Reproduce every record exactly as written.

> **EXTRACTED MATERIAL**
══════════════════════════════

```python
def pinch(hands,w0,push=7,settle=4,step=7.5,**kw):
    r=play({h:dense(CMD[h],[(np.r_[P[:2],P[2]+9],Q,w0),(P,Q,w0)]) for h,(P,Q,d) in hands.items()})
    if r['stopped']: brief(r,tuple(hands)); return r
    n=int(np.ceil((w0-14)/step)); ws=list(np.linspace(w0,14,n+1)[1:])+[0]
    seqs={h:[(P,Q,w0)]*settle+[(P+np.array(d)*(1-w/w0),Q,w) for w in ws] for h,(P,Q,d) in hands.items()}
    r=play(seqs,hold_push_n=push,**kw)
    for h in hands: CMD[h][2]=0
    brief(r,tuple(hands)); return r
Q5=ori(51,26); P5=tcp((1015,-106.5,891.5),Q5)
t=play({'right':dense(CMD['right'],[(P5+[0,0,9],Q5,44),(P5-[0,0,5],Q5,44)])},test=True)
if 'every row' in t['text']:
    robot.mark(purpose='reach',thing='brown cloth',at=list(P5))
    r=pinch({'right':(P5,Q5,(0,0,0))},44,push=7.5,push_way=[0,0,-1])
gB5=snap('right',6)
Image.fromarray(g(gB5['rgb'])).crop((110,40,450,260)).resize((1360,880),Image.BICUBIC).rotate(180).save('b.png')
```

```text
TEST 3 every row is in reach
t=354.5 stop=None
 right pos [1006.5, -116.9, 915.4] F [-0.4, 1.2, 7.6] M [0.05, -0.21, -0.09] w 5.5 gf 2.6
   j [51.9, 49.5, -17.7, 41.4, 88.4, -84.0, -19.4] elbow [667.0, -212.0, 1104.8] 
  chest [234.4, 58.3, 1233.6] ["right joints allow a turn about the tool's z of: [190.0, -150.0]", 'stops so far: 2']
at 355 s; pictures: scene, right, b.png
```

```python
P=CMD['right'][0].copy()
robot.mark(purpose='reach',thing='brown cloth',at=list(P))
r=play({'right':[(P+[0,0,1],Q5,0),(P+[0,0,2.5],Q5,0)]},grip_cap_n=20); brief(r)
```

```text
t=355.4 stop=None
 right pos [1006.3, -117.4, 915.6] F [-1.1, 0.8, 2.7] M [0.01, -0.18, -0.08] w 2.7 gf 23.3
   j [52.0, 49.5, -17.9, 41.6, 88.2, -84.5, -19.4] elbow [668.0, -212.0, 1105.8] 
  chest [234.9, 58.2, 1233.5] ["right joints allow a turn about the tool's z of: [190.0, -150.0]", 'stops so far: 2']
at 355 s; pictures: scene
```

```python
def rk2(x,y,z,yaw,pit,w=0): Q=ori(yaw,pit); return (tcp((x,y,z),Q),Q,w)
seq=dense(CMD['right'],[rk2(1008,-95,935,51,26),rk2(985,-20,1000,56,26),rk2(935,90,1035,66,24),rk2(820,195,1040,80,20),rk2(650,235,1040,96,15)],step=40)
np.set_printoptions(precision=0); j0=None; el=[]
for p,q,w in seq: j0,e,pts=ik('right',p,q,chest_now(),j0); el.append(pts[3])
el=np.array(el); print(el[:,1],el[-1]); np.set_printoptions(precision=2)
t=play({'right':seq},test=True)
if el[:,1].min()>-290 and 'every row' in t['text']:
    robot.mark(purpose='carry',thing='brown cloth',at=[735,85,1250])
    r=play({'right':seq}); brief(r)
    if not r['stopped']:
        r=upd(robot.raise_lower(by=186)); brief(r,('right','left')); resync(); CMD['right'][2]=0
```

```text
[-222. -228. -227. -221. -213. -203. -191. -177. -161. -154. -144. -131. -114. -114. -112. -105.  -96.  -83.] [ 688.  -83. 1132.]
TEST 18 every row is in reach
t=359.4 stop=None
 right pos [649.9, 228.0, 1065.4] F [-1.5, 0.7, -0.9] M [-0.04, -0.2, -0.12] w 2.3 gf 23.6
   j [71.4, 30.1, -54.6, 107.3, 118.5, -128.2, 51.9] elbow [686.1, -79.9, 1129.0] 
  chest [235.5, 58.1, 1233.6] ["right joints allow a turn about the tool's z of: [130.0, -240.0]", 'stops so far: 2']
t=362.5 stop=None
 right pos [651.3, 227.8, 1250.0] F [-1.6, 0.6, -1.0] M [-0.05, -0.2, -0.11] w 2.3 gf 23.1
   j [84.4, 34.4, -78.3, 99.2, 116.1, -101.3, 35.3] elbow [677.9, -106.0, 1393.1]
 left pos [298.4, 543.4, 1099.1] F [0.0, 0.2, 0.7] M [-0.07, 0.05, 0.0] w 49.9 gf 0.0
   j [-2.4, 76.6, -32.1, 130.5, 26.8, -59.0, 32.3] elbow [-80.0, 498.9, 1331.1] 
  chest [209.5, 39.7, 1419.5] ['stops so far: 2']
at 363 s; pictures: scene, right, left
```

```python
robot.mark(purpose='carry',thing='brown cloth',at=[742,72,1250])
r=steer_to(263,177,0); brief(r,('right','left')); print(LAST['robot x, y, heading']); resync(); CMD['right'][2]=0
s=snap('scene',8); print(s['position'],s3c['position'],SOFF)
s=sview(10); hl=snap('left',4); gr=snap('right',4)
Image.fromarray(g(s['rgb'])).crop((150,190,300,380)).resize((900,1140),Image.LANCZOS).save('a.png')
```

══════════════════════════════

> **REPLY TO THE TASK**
```python
def pinch(hands,w0,push=7,settle=4,step=7.5,**kw):
    r=play({h:dense(CMD[h],[(np.r_[P[:2],P[2]+9],Q,w0),(P,Q,w0)]) for h,(P,Q,d) in hands.items()})
    if r['stopped']: brief(r,tuple(hands)); return r
    n=int(np.ceil((w0-14)/step)); ws=list(np.linspace(w0,14,n+1)[1:])+[0]
    seqs={h:[(P,Q,w0)]*settle+[(P+np.array(d)*(1-w/w0),Q,w) for w in ws] for h,(P,Q,d) in hands.items()}
    r=play(seqs,hold_push_n=push,**kw)
    for h in hands: CMD[h][2]=0
    brief(r,tuple(hands)); return r
Q5=ori(51,26); P5=tcp((1015,-106.5,891.5),Q5)
t=play({'right':dense(CMD['right'],[(P5+[0,0,9],Q5,44),(P5-[0,0,5],Q5,44)])},test=True)
if 'every row' in t['text']:
    robot.mark(purpose='reach',thing='brown cloth',at=list(P5))
    r=pinch({'right':(P5,Q5,(0,0,0))},44,push=7.5,push_way=[0,0,-1])
gB5=snap('right',6)
Image.fromarray(g(gB5['rgb'])).crop((110,40,450,260)).resize((1360,880),Image.BICUBIC).rotate(180).save('b.png')
```

```text
TEST 3 every row is in reach
t=354.5 stop=None
 right pos [1006.5, -116.9, 915.4] F [-0.4, 1.2, 7.6] M [0.05, -0.21, -0.09] w 5.5 gf 2.6
   j [51.9, 49.5, -17.7, 41.4, 88.4, -84.0, -19.4] elbow [667.0, -212.0, 1104.8] 
  chest [234.4, 58.3, 1233.6] ["right joints allow a turn about the tool's z of: [190.0, -150.0]", 'stops so far: 2']
at 355 s; pictures: scene, right, b.png
```

```python
P=CMD['right'][0].copy()
robot.mark(purpose='reach',thing='brown cloth',at=list(P))
r=play({'right':[(P+[0,0,1],Q5,0),(P+[0,0,2.5],Q5,0)]},grip_cap_n=20); brief(r)
```

```text
t=355.4 stop=None
 right pos [1006.3, -117.4, 915.6] F [-1.1, 0.8, 2.7] M [0.01, -0.18, -0.08] w 2.7 gf 23.3
   j [52.0, 49.5, -17.9, 41.6, 88.2, -84.5, -19.4] elbow [668.0, -212.0, 1105.8] 
  chest [234.9, 58.2, 1233.5] ["right joints allow a turn about the tool's z of: [190.0, -150.0]", 'stops so far: 2']
at 355 s; pictures: scene
```

```python
def rk2(x,y,z,yaw,pit,w=0): Q=ori(yaw,pit); return (tcp((x,y,z),Q),Q,w)
seq=dense(CMD['right'],[rk2(1008,-95,935,51,26),rk2(985,-20,1000,56,26),rk2(935,90,1035,66,24),rk2(820,195,1040,80,20),rk2(650,235,1040,96,15)],step=40)
np.set_printoptions(precision=0); j0=None; el=[]
for p,q,w in seq: j0,e,pts=ik('right',p,q,chest_now(),j0); el.append(pts[3])
el=np.array(el); print(el[:,1],el[-1]); np.set_printoptions(precision=2)
t=play({'right':seq},test=True)
if el[:,1].min()>-290 and 'every row' in t['text']:
    robot.mark(purpose='carry',thing='brown cloth',at=[735,85,1250])
    r=play({'right':seq}); brief(r)
    if not r['stopped']:
        r=upd(robot.raise_lower(by=186)); brief(r,('right','left')); resync(); CMD['right'][2]=0
```

```text
[-222. -228. -227. -221. -213. -203. -191. -177. -161. -154. -144. -131. -114. -114. -112. -105.  -96.  -83.] [ 688.  -83. 1132.]
TEST 18 every row is in reach
t=359.4 stop=None
 right pos [649.9, 228.0, 1065.4] F [-1.5, 0.7, -0.9] M [-0.04, -0.2, -0.12] w 2.3 gf 23.6
   j [71.4, 30.1, -54.6, 107.3, 118.5, -128.2, 51.9] elbow [686.1, -79.9, 1129.0] 
  chest [235.5, 58.1, 1233.6] ["right joints allow a turn about the tool's z of: [130.0, -240.0]", 'stops so far: 2']
t=362.5 stop=None
 right pos [651.3, 227.8, 1250.0] F [-1.6, 0.6, -1.0] M [-0.05, -0.2, -0.11] w 2.3 gf 23.1
   j [84.4, 34.4, -78.3, 99.2, 116.1, -101.3, 35.3] elbow [677.9, -106.0, 1393.1]
 left pos [298.4, 543.4, 1099.1] F [0.0, 0.2, 0.7] M [-0.07, 0.05, 0.0] w 49.9 gf 0.0
   j [-2.4, 76.6, -32.1, 130.5, 26.8, -59.0, 32.3] elbow [-80.0, 498.9, 1331.1] 
  chest [209.5, 39.7, 1419.5] ['stops so far: 2']
at 363 s; pictures: scene, right, left
```

```python
robot.mark(purpose='carry',thing='brown cloth',at=[742,72,1250])
r=steer_to(263,177,0); brief(r,('right','left')); print(LAST['robot x, y, heading']); resync(); CMD['right'][2]=0
s=snap('scene',8); print(s['position'],s3c['position'],SOFF)
s=sview(10); hl=snap('left',4); gr=snap('right',4)
Image.fromarray(g(s['rgb'])).crop((150,190,300,380)).resize((900,1140),Image.LANCZOS).save('a.png')
```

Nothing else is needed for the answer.